Ali Cigari, co-founder and lead engineer at Wattson Blue

Photo of Ali Cigari

Ali is the co-founder and lead engineer at Wattson Blue. Wattson Blue is a mobile app for athletes that uses elite level sport science to help them train and recover the right way in order to improve their wellbeing and maximise their long term performance. Wattson Blue is being used by athletes at Oxford University boat clubs as they train to take on Cambridge in the Boat Race. Before starting Wattson Blue, Ali was a Commodities strategist at Goldman Sachs International. Ali is a keen athlete and can be found regularly cycling, rowing or running.

What is your background? What made you decide to become an entrepreneur?

When I was training seriously as a rower, I suffered from burnout, overtraining and injuries. My co-founder and I felt suitable tools were lacking to help athletes monitor their well-being alongside their training. We are developing Wattson Blue to help athletes like me avoid going through what I went through.

What is your definition of entrepreneurship?

Someone who takes an initiative to address a real world problem.

How and when did you know your idea was good enough to develop it?
Wattson Blue Logo

I know it is a good idea because it’s solving a problem I personally had. I know Wattson Blue has at least one potential customer. I guess we are still figuring things out, but we have had a few validations along the way: We secured an initial grant from University of Oxford IT Innovations, we have had excellent results in our athletes and really positive feedback from some of our early users.
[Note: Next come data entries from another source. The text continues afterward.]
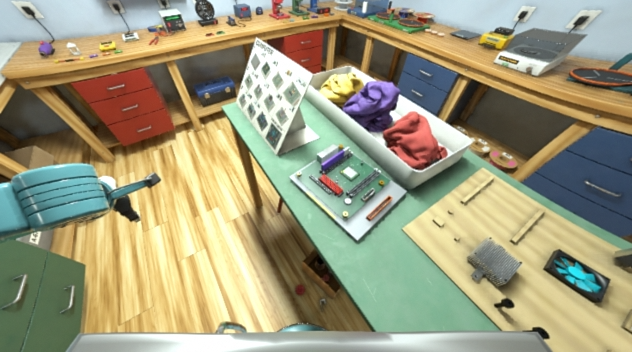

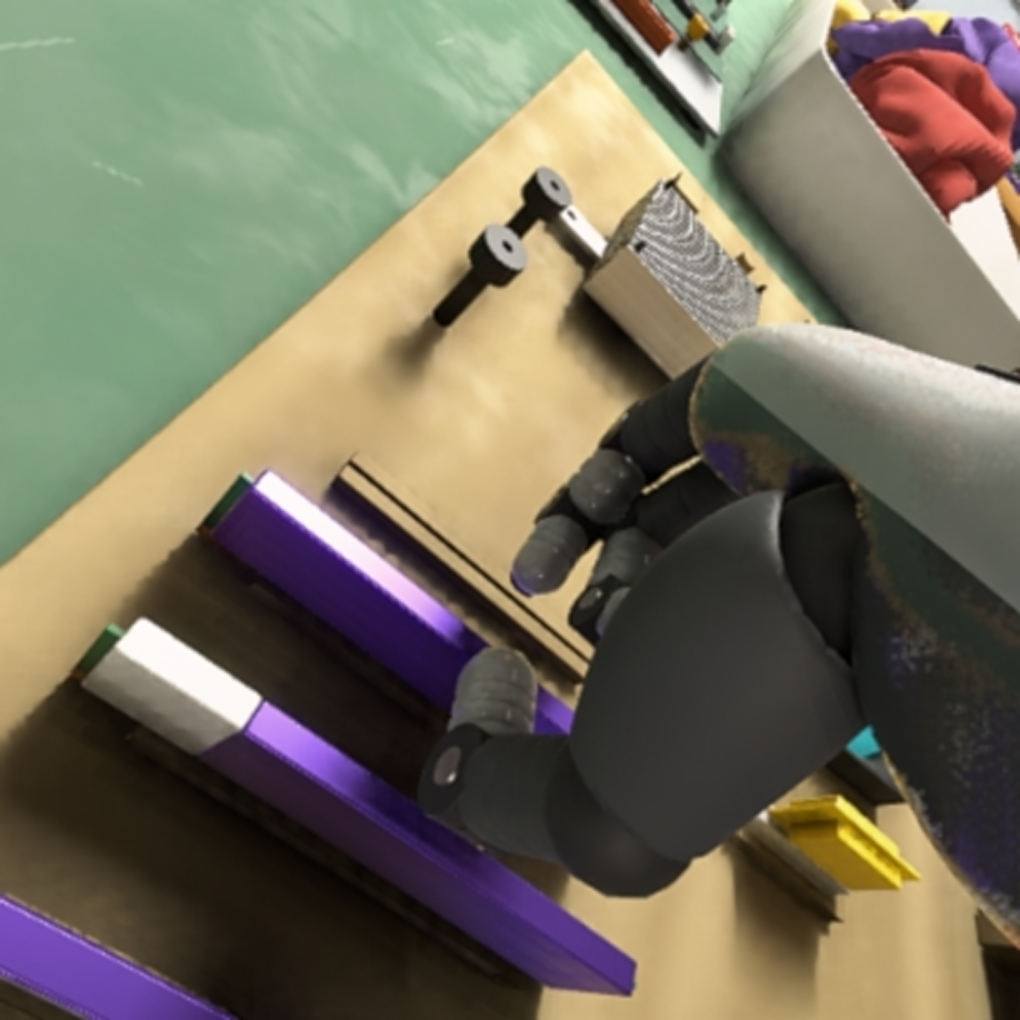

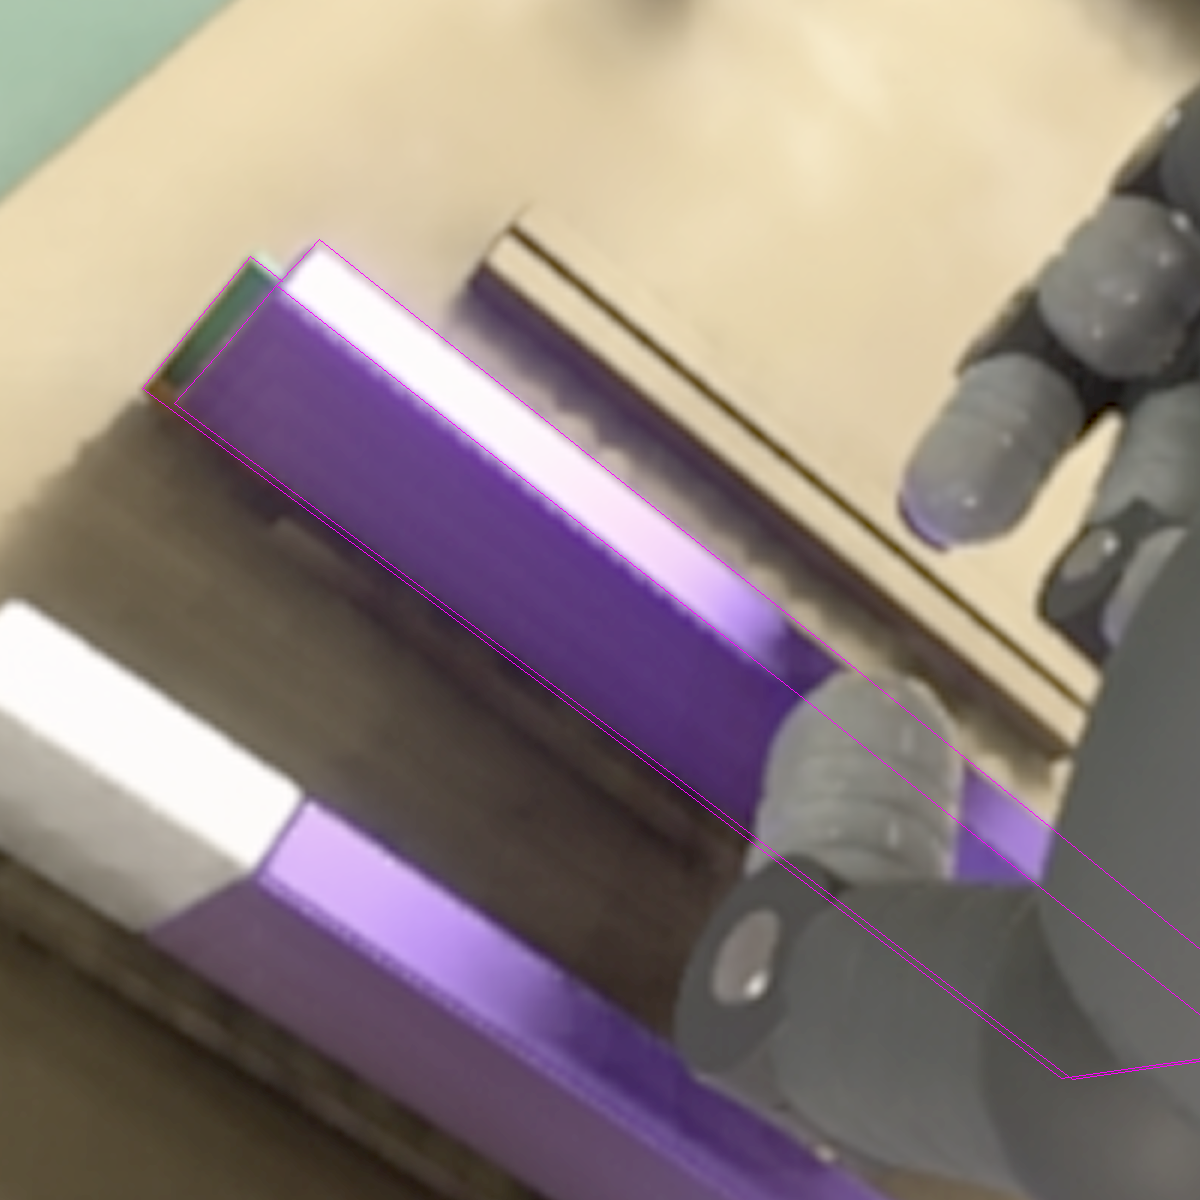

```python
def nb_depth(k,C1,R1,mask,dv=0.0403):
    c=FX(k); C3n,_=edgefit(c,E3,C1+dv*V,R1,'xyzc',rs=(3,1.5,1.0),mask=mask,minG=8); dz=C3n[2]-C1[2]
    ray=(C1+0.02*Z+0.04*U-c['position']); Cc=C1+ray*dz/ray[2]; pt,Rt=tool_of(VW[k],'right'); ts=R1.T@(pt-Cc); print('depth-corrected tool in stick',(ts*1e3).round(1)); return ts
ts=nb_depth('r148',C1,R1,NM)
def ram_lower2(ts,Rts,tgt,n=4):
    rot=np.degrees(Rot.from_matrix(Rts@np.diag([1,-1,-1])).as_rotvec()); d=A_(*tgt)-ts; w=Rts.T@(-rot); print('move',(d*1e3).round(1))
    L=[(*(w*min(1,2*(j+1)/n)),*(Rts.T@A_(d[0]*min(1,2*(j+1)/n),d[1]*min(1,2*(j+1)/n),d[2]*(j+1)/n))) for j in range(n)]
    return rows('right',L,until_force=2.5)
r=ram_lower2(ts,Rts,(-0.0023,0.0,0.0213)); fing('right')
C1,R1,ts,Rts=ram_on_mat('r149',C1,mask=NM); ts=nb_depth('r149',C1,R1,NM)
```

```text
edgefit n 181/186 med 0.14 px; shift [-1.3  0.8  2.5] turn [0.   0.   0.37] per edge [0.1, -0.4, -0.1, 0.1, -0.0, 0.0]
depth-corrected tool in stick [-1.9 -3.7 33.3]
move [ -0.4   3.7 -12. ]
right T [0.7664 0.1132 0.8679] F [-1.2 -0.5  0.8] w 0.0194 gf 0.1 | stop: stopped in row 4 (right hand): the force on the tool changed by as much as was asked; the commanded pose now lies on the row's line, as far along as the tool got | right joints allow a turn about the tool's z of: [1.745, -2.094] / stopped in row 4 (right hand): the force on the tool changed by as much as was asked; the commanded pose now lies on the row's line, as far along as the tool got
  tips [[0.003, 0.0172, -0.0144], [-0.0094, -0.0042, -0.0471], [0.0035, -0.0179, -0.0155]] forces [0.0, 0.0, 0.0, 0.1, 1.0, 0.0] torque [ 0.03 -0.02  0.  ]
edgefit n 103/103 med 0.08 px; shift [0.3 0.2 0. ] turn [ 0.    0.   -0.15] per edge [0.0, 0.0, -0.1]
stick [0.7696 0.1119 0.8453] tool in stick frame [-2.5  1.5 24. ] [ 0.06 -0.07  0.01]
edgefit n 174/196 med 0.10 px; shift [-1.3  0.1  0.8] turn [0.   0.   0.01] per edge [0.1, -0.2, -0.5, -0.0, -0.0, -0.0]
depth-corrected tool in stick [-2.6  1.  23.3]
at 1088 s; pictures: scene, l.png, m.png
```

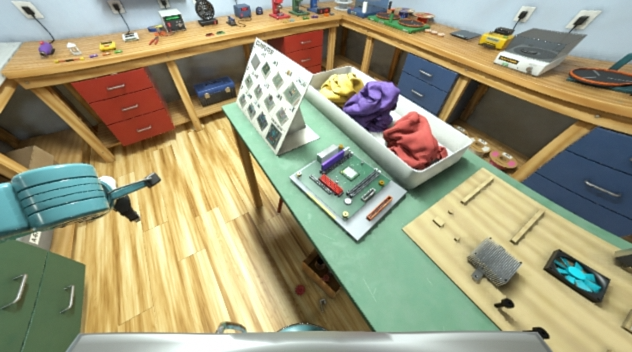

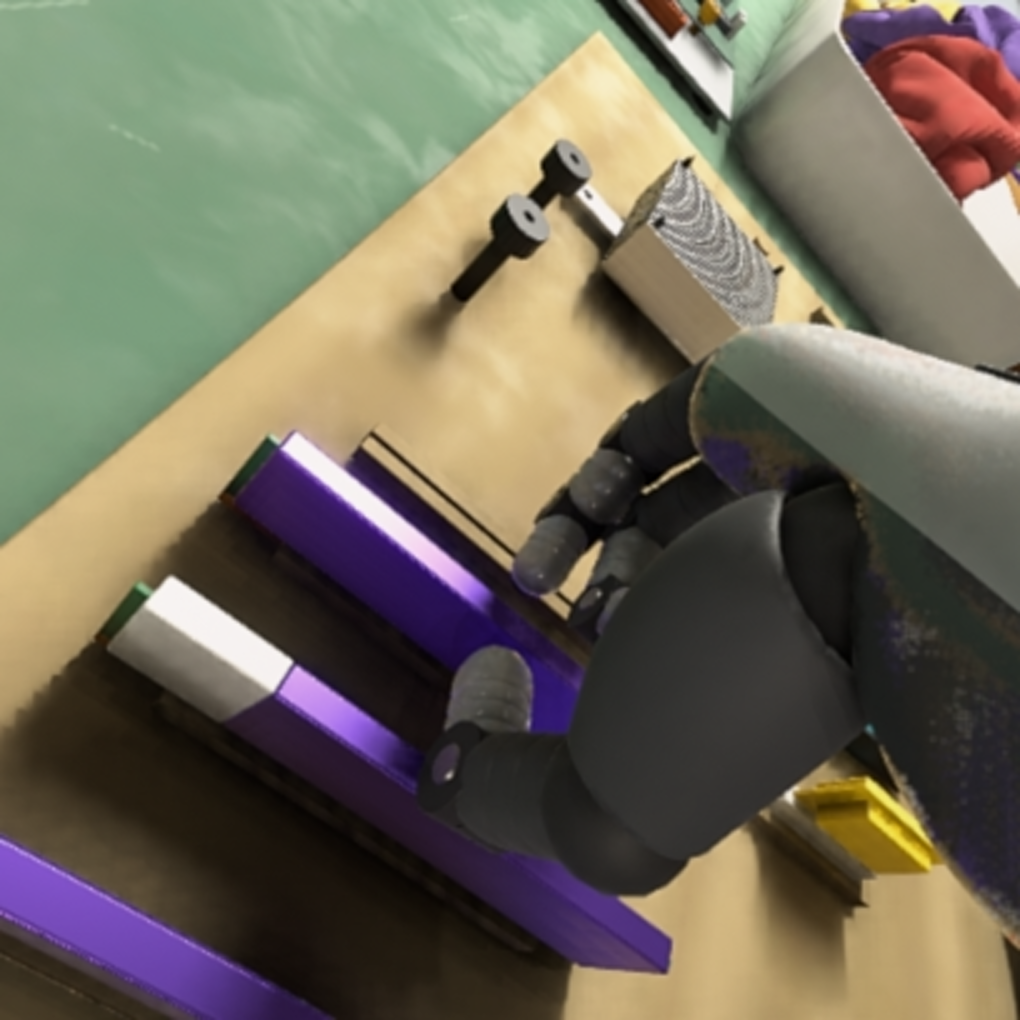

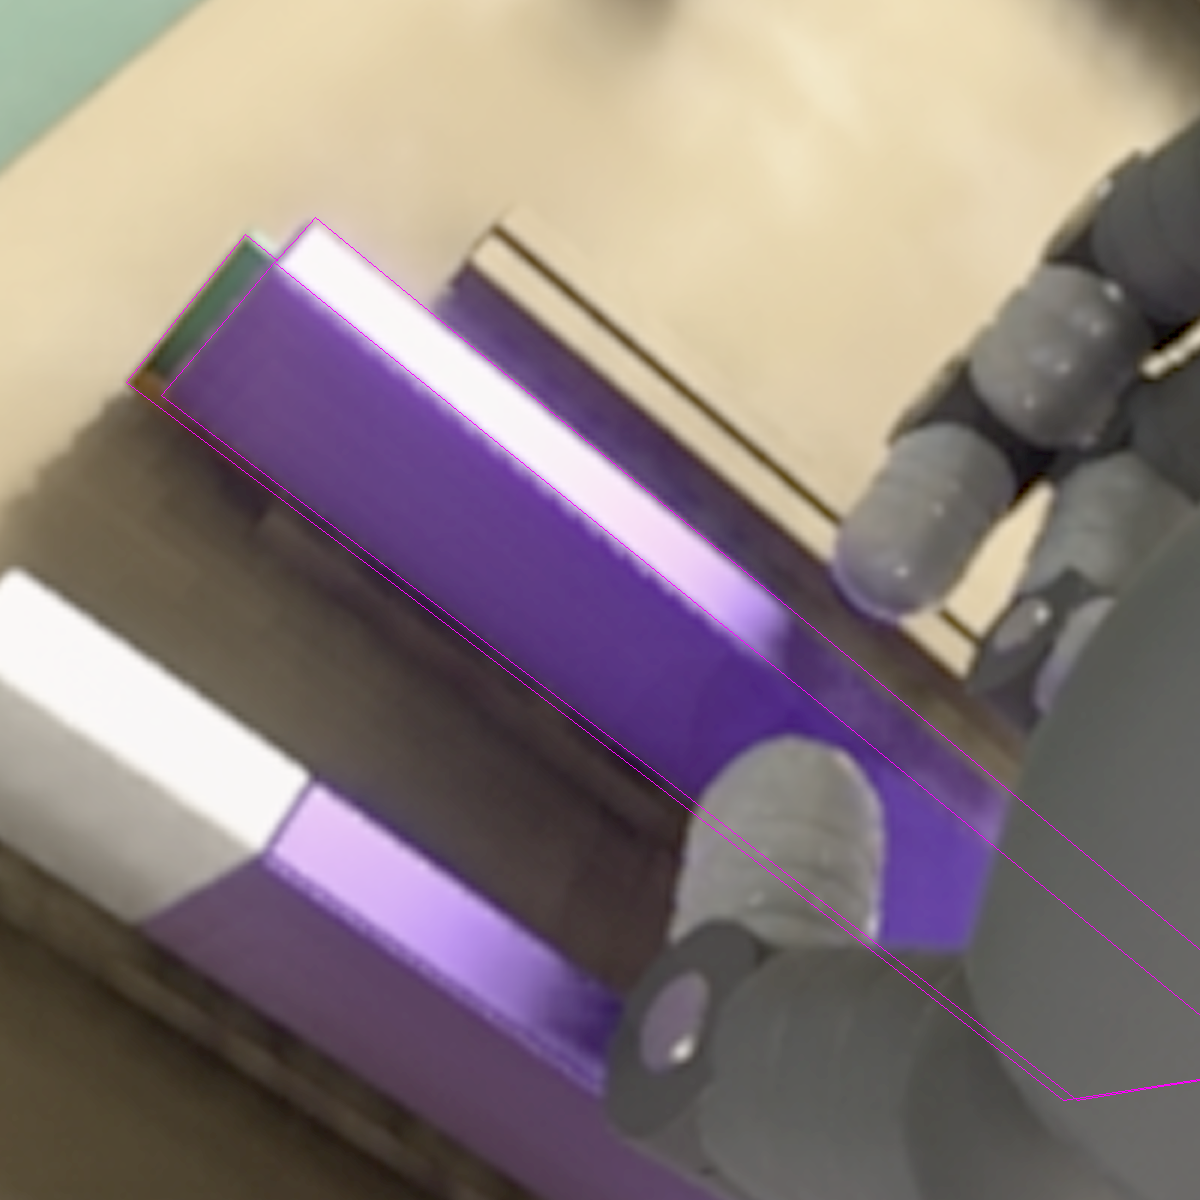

We have also managed raise further funding and have been accepted to an accelerator programme. Though it is still very early days as they say.

What would you say are the top 3 skills that needed to be a successful entrepreneur? Why?

You need to be a able to listen to your users and show flexibility. You should care about the problem you are trying to solve. You should stay focused on solving a problem that someone has, rather than making a product and finding users later. But you should remember that you can’t please everyone.

What is your favourite part of being an entrepreneur?

It’s fun making something people want.

What individual, company or organization inspires you most? Why?

I admire people who are hard-working but open and kind. Being successful can go hand in hand with those traits, but some people seem to forget that. Same goes for companies.

If you had 5 minutes with the above individual/company/org, what would you want to ask or discuss?

I would actually like to sit down with leaders of companies who may be abusing their user data to get their point of view and how they see the future of data and user privacy.

What would you say have been some of your mistakes, failures or lessons learned as an entrepreneur?

Talk to users. Charge from day one.

How have you funded your ideas?

Initial grant from University of Oxford IT Innovations. Angel investment.

Are there any sector-specific awards/grants/competitions that have helped you?

IT Innovations Challenge mandate changes from year to year. In our year the focus was on student well-being which fits in with Wattson Blue perfectly.

What is good about being an entrepreneur in Oxfordshire? Bad?

n/a

If a new entrepreneur or startup came to you looking for entrepreneurship resources, where would you send them?

http://paulgraham.com/articles.html

Any last words of advice?

Don’t pitch your ideas, people will tell you it’s great even if they don’t really think so. Listen to your potential clients and try and fix a problem they have. Even better, fix a problem you have.